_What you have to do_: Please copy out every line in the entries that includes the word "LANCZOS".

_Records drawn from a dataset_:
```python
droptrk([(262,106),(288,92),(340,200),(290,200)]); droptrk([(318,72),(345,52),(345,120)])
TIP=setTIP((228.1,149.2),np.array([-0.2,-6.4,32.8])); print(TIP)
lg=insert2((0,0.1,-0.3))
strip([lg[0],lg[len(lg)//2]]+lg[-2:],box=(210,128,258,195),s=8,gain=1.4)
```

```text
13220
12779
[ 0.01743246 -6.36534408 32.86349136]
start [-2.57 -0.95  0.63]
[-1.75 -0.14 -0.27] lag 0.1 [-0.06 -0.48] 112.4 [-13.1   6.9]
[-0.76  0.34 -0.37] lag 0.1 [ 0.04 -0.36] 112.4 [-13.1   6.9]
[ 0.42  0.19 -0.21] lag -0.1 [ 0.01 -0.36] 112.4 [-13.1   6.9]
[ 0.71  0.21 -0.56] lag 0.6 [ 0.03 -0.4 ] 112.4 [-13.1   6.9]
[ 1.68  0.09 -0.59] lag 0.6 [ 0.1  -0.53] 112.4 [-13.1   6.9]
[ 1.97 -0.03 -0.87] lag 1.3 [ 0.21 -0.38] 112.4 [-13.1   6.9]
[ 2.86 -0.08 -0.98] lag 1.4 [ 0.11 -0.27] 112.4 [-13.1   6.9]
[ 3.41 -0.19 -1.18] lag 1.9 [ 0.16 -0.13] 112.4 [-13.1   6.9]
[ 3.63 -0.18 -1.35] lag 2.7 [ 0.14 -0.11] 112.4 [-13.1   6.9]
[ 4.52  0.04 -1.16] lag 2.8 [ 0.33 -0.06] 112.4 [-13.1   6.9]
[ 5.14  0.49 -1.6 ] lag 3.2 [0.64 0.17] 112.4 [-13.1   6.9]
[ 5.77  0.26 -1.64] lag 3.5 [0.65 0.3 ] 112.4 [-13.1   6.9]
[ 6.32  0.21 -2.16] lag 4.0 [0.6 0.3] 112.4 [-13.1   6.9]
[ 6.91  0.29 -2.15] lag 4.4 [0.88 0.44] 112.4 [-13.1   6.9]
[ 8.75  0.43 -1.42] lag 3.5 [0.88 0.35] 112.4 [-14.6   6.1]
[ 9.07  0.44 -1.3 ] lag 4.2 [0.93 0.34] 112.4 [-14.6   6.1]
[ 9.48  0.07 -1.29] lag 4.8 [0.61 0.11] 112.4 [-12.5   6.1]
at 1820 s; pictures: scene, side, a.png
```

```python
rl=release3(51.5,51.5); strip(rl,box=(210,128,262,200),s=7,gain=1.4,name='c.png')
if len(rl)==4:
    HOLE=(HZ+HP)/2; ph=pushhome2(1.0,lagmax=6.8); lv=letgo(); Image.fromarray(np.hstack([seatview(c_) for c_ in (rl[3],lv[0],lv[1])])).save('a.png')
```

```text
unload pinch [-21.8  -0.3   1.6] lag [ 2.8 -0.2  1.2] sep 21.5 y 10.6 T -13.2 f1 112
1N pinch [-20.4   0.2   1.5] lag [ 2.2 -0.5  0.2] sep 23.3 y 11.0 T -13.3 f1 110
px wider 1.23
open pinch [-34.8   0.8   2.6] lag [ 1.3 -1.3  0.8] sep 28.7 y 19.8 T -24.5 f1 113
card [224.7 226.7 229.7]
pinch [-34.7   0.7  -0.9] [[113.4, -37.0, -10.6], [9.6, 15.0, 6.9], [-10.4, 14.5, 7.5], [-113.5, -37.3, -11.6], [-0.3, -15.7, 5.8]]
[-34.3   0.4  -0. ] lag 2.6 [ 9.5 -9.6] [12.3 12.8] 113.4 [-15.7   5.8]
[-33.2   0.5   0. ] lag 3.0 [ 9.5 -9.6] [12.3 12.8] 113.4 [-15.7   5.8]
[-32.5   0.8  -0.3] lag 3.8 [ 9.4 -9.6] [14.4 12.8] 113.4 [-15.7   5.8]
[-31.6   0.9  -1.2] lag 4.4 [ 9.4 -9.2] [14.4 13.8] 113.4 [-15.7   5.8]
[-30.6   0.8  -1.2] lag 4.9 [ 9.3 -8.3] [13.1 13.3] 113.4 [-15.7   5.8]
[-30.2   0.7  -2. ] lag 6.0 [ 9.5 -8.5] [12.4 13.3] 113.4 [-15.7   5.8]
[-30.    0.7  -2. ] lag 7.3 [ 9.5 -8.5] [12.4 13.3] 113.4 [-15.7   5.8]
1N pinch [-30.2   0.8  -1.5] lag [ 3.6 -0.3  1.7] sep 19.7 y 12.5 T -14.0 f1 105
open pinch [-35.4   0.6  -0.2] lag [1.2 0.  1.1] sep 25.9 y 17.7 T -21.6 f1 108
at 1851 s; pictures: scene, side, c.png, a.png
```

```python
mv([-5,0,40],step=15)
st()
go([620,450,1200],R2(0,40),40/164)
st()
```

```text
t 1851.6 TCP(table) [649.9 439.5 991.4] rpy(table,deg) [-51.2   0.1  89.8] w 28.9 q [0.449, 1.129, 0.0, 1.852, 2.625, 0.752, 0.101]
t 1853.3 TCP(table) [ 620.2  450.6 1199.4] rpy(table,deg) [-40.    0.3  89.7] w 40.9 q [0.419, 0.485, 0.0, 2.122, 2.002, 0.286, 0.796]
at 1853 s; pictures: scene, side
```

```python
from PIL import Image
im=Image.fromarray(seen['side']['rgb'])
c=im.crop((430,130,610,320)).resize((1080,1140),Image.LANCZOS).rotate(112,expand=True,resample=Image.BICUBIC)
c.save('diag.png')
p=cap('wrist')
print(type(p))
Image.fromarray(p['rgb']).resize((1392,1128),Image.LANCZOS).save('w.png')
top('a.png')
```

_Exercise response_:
c=im.crop((430,130,610,320)).resize((1080,1140),Image.LANCZOS).rotate(112,expand=True,resample=Image.BICUBIC)
Image.fromarray(p['rgb']).resize((1392,1128),Image.LANCZOS).save('w.png')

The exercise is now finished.